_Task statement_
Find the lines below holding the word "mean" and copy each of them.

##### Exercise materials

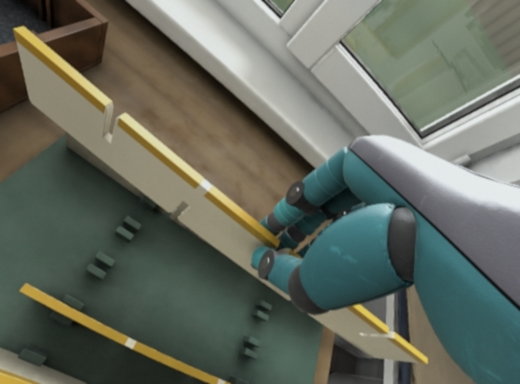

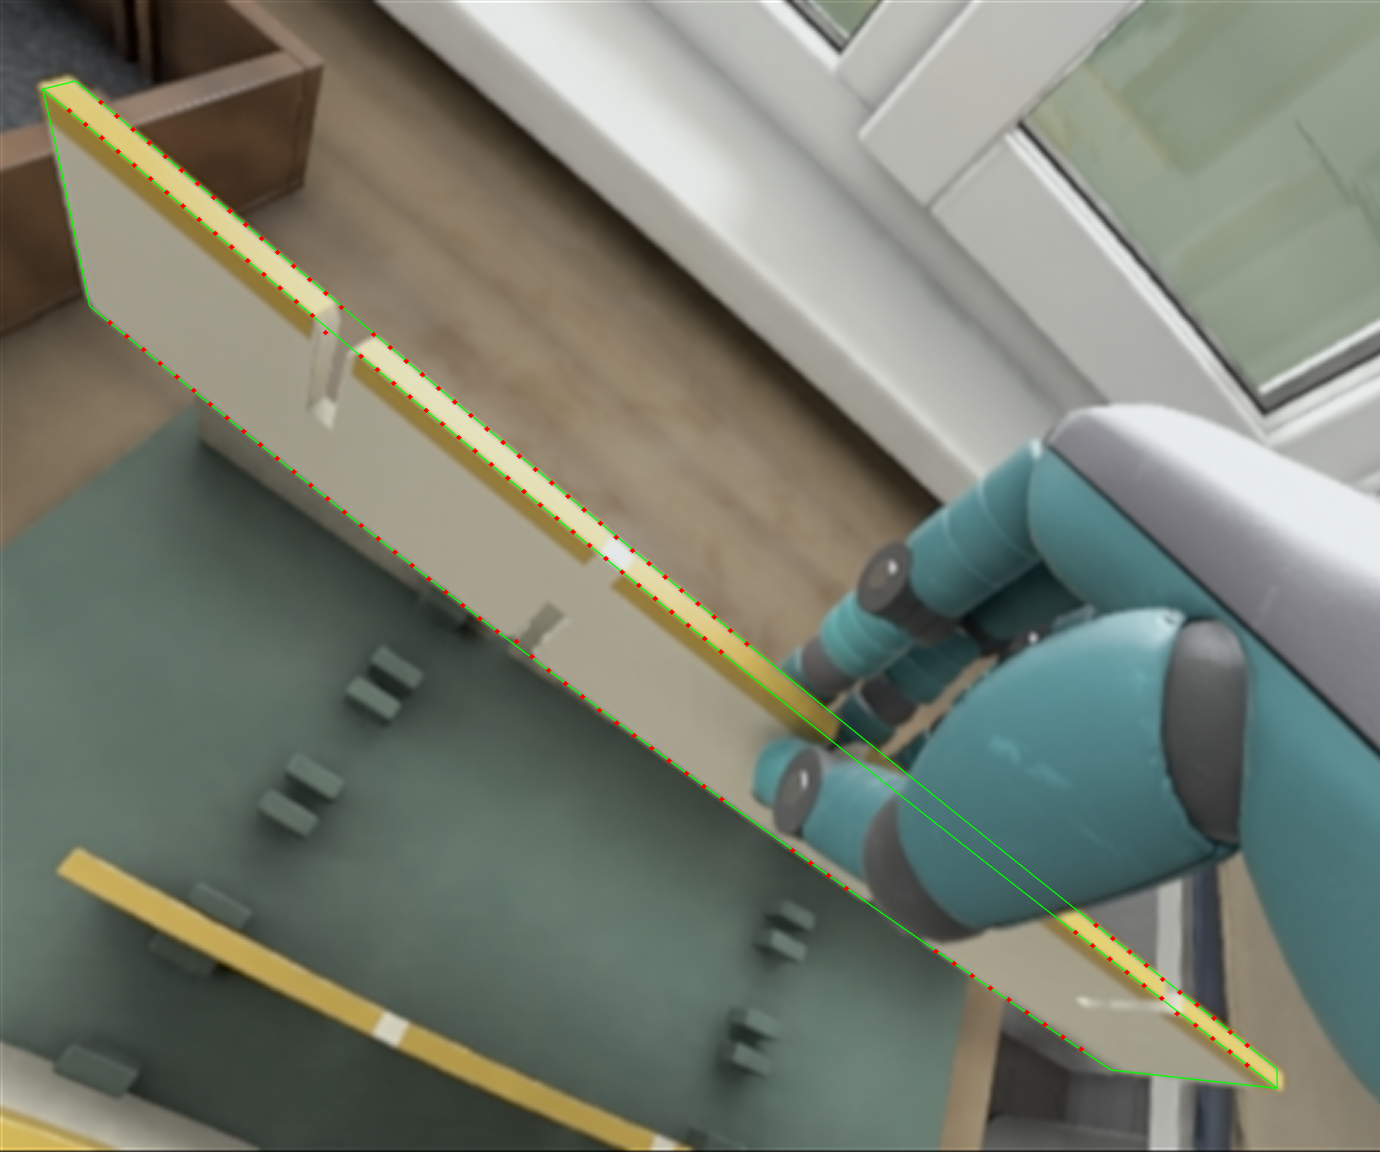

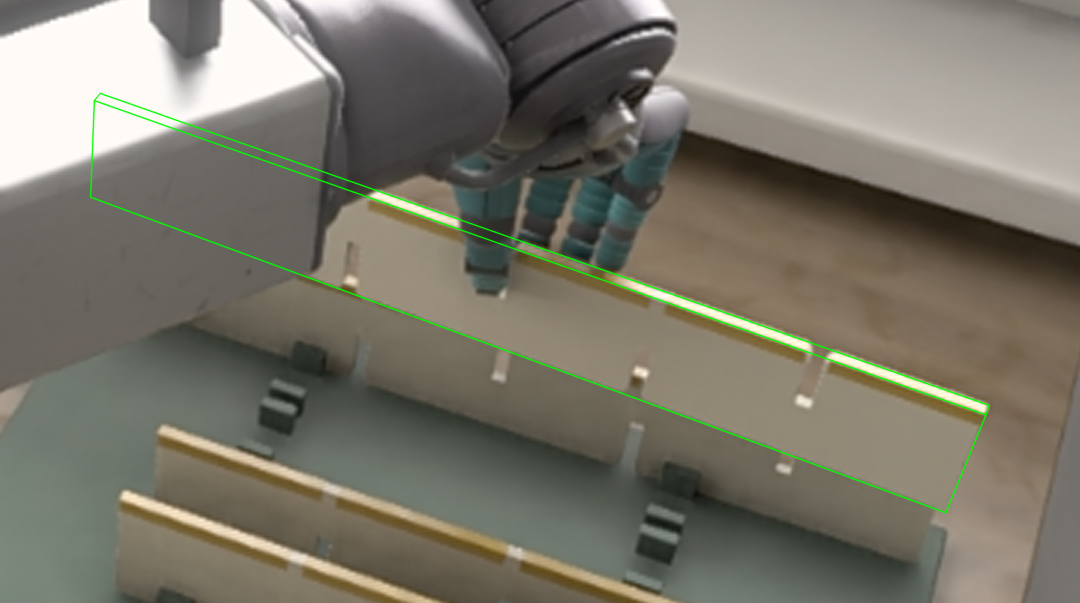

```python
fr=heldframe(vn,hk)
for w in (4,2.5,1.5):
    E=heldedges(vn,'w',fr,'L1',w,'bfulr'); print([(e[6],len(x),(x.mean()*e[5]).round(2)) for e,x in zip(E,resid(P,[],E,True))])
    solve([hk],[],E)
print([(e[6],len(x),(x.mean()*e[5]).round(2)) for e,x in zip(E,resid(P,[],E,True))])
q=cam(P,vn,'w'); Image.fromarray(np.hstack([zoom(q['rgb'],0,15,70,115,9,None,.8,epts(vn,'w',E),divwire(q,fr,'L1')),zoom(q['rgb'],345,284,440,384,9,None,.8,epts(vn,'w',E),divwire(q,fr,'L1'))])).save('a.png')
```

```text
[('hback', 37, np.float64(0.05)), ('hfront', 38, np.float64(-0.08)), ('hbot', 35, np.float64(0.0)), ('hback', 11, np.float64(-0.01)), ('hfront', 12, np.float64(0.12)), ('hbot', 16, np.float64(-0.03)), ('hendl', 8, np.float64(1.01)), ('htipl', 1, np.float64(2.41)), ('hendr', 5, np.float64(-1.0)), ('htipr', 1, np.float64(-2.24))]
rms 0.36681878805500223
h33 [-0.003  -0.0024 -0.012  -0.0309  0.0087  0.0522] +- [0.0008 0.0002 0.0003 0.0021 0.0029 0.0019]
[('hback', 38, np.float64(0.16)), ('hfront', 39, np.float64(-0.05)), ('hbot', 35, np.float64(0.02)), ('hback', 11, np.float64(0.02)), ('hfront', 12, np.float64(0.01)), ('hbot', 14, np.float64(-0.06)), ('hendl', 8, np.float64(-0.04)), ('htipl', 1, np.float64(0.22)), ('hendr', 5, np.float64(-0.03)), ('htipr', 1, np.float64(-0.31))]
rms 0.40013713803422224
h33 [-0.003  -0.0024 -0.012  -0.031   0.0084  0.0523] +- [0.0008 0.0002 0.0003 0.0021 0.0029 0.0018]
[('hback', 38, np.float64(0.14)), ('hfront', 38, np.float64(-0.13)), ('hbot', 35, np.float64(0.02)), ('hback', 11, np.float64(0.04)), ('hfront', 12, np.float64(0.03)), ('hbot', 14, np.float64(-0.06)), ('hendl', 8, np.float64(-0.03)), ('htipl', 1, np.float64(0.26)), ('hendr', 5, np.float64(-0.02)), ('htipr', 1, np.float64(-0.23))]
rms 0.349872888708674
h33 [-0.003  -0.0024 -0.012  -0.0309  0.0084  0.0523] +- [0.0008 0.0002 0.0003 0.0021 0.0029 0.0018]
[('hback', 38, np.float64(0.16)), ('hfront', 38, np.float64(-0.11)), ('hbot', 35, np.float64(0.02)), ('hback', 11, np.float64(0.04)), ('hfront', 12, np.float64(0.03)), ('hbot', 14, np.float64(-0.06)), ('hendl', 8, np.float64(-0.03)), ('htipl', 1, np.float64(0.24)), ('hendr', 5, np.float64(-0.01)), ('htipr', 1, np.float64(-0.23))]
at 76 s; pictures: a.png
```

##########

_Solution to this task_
    E=heldedges(vn,'w',fr,'L1',w,'bfulr'); print([(e[6],len(x),(x.mean()*e[5]).round(2)) for e,x in zip(E,resid(P,[],E,True))])
print([(e[6],len(x),(x.mean()*e[5]).round(2)) for e,x in zip(E,resid(P,[],E,True))])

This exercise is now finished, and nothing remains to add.